Cisco – Inbound BGP load-balancing from same ISP router

bgpciscorouting

I have two BGP routers for DIA with an issue with one provider in that the two links to this provider land on the same SP router. My ethernet handoffs via two separate MetroE links from another provider on behalf on my main provider as the one provider already had fiber to the bldg. If someone could also clear up the ISP terminology when one provider transports services for another, I'd appreciate it. The two circuits terminate L3 with the same SP router, so my two routers each peer with the same provider router. I'm assigned PA space from this SP.

I have no issues with outbound load-balancing (or load-sharing as I guess would be more technically accurate).
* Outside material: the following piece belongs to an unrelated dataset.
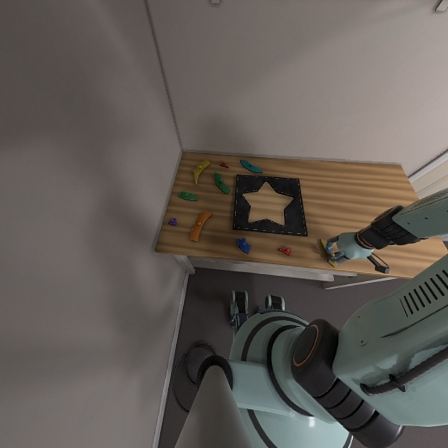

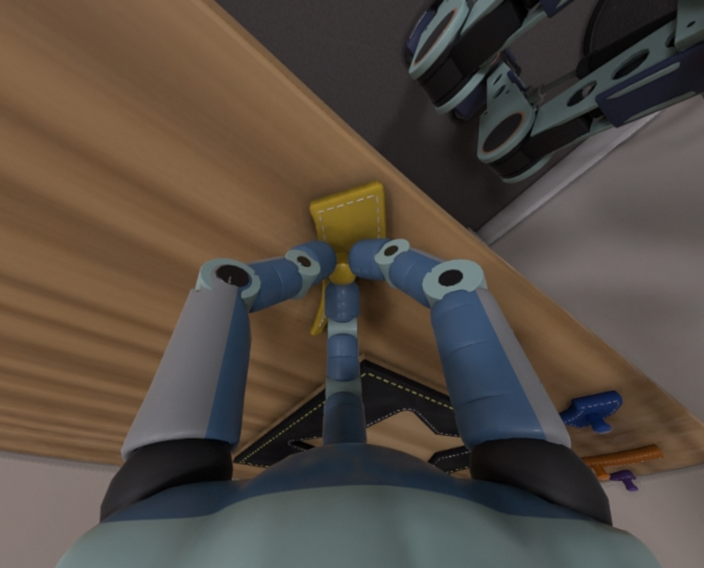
Outbound, I do ECLB at the firewall which picks one of the two edge routers based on a srcip/dstip hash.

This particular carrier — forget about the carrier just providing transport — is not load-balancing inbound traffic from their one router across the two links to my two routers, and this is the direction where we could use the combined 5x50Mb BW that we have contracted. The SP sees equal paths to us for the same advertised network and essentially just the first path they learn is what becomes the bestpath.
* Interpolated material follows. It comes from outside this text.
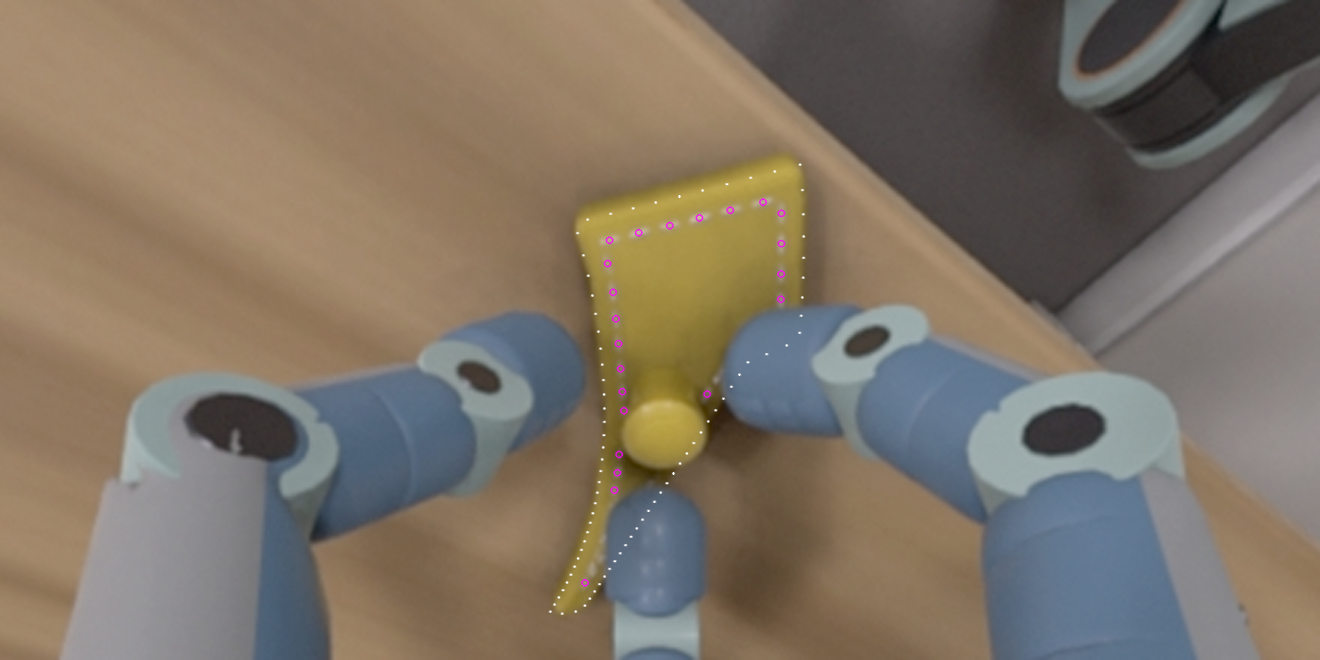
I've listed what I'm considering as my options below to get traffic over both circuits, and would like to know what the experts here think is best particularly if you're familiar with typical SP SOPs. Since I have a contract, changing the contract at this time is not an option to have this rebuilt some other way.

Allowing maximum-paths 2 in the SP network fixes this, but this applies to all their BGP customers on the same router that I don't think they will allow. At least one option that will work involves static routes, but that’s not what I would prefer.

Below are the options I have considered in my order of preference.

  1. Allow BGP maximum-paths 2 on SP router (affects all BGP customers homed there) so /24 is used when advertised on both circuits

  2. Split my /24 in half and advertise separate /25s over each link along with the /24. The SP has recently stated that a non-documented community could be used for them to accept > /24 prefixes. This requires manipulating NAT on my firewall to use global addresses in both /25’s as most traffic now is destined back to us on just a few addresses in the lower /25.

  3. SP static routes to /24 to force load-balancing w/BGP /24 (floating route).

  4. SP static routes to /25s to force ECLB w/BGP /24 prefix (in RIB, but not used unless failure of /25s).

I think advertising the /25s in BGP is the best option which I only found out recently is possible with the SP undocumented community, but are there other options I haven't considered or concerns about out-of-order packets with some of these choices?

This is sort of the reverse load-balancing problem most people ask with BGP.

Best Answer

I would ask for 'maximum-paths' (it's usually called ECMP in standards and documents, not ECLB). And if ECMP is non-starter, then fallback to your /25 plan.

Other acronyms that I couldn't immediately figure out were DIA (dedicated internet access?) and SOP (standard operating procedure?). I'm not sure if these are really so universal acronyms that they should be used in stackexchange without at least hovertext to resolve them.